Go ahead. Take the bait and invite me to dinner.
My stomach churned at my inauthenticity, but my inner dialogue kept mt from cringing at the amount of lies I was telling.
"Now, I insist. I was going to grab something to eat anyway. But twos always better than one and all that."

Perfect.
"Really? If you're sure it's not too much of an inconvenience..." I let the sentence linger off, knowing he would cut off my objections.
"Seriously, I don't mind."
Cue the laugh.
He laughed.
I smiled despite myself and walked to the passenger door. Sliding in his silver BMW. The interior was cleaner than I expected, with a slight mint and air freshener smell. I sent a quick text to One letting her know I wouldn't be training today because I would be with Lee. She sent back a wink face emoji.

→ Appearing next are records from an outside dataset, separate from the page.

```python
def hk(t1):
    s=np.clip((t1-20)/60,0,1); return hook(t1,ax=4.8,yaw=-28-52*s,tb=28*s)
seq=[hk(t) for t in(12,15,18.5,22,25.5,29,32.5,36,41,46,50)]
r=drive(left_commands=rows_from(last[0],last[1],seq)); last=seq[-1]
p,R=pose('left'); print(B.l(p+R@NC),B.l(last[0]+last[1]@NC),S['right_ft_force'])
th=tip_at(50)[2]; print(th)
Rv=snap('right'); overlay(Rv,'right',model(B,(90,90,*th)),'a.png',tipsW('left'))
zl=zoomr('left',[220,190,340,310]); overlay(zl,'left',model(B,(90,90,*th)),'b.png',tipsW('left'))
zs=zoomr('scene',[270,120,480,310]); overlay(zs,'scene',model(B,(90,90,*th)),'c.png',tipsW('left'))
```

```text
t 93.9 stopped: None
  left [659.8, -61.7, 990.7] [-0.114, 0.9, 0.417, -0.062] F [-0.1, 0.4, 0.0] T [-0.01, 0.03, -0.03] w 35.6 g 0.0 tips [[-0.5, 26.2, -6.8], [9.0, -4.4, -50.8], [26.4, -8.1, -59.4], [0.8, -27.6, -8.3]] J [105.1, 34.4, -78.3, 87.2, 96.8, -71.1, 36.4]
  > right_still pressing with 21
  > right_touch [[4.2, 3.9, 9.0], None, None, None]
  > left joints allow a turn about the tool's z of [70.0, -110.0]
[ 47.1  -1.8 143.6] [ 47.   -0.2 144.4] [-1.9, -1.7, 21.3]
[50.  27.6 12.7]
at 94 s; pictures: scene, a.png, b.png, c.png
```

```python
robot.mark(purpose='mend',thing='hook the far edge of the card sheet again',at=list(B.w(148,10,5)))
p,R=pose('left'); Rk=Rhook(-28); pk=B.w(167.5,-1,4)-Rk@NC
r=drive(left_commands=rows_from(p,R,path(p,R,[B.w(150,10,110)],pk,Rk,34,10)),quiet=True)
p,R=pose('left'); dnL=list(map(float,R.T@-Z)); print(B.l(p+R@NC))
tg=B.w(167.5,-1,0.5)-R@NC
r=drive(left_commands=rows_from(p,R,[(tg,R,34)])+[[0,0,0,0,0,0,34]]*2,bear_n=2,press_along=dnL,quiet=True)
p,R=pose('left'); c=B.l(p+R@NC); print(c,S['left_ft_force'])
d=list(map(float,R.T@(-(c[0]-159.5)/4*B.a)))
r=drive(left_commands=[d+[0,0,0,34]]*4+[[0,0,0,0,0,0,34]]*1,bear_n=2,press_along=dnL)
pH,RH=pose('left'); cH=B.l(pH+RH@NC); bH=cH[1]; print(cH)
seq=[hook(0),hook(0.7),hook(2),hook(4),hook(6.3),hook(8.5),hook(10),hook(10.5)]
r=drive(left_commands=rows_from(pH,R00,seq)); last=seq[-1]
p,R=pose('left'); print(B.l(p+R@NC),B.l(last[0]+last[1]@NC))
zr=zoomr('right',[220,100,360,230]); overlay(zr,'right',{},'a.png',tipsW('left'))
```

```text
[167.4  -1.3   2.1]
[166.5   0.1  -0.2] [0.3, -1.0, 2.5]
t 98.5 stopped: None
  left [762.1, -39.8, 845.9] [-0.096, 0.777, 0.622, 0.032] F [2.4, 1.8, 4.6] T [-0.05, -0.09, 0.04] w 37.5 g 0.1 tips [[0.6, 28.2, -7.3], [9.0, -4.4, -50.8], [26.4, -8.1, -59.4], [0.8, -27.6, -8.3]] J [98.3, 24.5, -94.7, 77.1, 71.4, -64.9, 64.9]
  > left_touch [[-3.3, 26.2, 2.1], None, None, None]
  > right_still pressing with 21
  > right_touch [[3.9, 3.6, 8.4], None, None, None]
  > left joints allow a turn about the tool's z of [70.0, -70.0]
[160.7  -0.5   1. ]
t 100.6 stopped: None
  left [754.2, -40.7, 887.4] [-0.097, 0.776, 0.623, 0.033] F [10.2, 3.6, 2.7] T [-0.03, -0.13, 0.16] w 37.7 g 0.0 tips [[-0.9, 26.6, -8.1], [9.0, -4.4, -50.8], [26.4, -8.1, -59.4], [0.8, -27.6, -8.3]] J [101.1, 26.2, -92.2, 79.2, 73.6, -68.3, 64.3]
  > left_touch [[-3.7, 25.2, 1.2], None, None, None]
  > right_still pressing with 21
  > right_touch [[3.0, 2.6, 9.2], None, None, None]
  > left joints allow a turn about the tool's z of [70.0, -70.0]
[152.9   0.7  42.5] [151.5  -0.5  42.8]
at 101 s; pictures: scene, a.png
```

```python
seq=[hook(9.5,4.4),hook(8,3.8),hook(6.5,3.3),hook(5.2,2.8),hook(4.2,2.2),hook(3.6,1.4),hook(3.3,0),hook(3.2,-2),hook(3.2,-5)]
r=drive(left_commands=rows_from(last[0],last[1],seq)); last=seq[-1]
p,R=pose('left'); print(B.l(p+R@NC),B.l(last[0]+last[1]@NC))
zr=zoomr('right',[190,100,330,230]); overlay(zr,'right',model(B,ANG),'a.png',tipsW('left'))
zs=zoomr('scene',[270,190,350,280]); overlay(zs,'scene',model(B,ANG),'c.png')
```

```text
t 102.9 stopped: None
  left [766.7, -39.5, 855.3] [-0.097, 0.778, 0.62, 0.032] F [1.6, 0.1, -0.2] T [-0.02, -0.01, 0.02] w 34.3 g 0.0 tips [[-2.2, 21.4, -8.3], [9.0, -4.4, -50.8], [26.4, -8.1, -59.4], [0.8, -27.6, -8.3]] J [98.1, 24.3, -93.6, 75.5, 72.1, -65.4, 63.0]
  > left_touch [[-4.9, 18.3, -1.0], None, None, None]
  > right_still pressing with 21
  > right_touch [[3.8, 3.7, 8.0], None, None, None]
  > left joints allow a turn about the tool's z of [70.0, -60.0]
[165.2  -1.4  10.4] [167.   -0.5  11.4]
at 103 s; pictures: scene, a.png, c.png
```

"Where were you going to eat?" I wondered. It would be much easier inspecting his car for anything out of the ordinary if he was talking. Since breaking into his car would probably look shady, I decided this was the better option. It didn't seem in his character to let me take the bus home, so him refusing to take me home or simply not offering would have meant that there was something in his car he didn't want me to see. But all I could tell from my seat was that he was neat. There weren't even gum wrappers in the cup holder or footprints on the matt.
"I was actually going to grab pizza, is that okay?
"That's fine!" I answered cheerfully, while staring at his hands on the wheel. Even his nails were perfect. Chief always looked his best, but even he never looked quite so squeaky clean as Benjamin Lee.
"Do you mind the radio?" he asked, reaching to change the station.
"No, I don't get to listen to the radio very often, I don't even know what's popular nowadays." I admitted. And it was true. The last time I was Awake the world was still raving about Taylor Swift and Beyoncé. I wondered idly if they were still alive.
"Yeah, I know what you mean. If I'm not at work, then I'm thinking about work." he said.
"Spoken like a true workaholic."
"Guilty as charged." he grinned. He couldn't see me, so I didn't bother trying to smile.

It would have been a futile effort anyway because my mind was far too busy wondering what else he could be guilty of.